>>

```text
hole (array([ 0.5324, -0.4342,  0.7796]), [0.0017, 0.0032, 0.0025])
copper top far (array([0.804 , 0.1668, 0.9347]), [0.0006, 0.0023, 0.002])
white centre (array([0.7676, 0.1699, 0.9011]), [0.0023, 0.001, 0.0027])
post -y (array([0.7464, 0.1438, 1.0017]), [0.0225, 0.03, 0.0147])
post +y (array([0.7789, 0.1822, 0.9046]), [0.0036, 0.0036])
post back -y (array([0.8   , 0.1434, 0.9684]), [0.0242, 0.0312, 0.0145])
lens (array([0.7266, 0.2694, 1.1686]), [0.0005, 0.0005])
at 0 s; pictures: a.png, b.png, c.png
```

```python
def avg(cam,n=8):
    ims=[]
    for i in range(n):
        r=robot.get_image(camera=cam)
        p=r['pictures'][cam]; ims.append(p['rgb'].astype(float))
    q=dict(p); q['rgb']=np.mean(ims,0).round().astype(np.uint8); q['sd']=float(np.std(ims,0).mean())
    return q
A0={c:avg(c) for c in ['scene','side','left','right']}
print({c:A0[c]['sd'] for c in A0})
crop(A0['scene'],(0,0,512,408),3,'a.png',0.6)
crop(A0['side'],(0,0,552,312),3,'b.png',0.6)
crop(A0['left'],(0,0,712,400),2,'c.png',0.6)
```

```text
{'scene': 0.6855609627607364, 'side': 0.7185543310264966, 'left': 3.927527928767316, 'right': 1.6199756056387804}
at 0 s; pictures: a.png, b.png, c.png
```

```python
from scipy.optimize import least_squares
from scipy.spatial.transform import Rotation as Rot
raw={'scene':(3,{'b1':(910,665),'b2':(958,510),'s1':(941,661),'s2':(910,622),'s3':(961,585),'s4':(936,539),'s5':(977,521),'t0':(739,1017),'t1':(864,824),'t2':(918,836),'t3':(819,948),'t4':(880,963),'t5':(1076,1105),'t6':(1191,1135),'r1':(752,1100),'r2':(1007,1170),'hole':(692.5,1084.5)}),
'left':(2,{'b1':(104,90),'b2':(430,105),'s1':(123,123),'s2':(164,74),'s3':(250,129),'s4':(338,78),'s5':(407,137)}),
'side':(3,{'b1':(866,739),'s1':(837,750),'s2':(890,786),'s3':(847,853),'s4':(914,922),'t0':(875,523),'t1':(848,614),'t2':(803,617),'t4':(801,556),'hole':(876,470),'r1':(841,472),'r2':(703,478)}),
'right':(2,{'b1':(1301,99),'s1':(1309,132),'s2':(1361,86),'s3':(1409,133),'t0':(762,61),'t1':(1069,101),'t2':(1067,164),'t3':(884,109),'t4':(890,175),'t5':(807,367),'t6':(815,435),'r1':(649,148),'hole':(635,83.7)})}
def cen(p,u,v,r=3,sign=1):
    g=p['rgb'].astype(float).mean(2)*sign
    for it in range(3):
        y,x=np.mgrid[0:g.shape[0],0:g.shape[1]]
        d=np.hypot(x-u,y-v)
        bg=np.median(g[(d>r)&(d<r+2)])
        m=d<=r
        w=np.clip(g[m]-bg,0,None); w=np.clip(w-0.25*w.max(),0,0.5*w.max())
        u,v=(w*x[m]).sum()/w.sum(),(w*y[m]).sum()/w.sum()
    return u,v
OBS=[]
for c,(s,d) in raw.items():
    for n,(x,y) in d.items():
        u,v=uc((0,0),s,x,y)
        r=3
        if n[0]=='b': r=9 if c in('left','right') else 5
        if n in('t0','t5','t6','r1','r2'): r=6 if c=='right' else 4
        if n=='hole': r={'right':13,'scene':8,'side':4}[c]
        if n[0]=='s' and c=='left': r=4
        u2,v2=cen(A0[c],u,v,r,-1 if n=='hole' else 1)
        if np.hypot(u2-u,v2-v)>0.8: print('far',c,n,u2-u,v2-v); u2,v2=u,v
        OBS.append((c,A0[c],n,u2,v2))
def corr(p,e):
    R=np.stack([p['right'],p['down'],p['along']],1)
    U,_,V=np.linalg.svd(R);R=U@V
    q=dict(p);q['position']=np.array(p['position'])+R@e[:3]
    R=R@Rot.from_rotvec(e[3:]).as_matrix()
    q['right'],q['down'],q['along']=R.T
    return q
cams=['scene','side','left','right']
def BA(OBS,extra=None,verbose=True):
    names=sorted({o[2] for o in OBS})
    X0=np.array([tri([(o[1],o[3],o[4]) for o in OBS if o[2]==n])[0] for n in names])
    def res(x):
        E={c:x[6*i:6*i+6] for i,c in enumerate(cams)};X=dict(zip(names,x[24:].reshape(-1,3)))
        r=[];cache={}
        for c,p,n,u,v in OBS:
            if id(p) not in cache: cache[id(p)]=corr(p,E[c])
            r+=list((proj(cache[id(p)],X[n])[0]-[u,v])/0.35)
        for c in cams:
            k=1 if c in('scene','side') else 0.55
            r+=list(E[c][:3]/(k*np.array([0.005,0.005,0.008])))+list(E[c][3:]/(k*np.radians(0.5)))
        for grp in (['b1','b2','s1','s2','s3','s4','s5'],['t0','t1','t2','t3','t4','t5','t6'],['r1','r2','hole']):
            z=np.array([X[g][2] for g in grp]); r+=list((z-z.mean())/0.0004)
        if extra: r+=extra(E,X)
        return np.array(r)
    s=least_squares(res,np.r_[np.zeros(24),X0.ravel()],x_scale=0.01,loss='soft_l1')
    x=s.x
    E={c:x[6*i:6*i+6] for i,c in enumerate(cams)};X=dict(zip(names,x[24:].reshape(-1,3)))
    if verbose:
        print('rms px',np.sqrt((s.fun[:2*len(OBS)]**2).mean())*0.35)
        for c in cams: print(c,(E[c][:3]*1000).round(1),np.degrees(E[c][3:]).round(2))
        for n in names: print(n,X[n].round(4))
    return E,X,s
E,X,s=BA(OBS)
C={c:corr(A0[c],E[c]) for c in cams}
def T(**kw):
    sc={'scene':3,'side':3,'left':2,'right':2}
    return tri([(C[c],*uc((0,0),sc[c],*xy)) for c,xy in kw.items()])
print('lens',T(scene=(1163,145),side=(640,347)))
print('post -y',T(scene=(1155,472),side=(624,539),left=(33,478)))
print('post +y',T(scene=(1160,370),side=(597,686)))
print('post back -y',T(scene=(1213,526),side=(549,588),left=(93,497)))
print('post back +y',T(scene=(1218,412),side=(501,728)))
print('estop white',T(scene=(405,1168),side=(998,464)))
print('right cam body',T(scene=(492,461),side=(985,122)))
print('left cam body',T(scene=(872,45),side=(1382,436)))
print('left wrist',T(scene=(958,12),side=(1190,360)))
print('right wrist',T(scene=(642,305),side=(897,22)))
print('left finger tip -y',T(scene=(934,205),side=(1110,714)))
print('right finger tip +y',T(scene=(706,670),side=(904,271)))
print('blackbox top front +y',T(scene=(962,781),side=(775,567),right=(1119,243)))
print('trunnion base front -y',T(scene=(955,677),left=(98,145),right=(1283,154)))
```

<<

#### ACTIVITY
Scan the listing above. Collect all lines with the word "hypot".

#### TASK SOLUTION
        d=np.hypot(x-u,y-v)
        if np.hypot(u2-u,v2-v)>0.8: print('far',c,n,u2-u,v2-v); u2,v2=u,v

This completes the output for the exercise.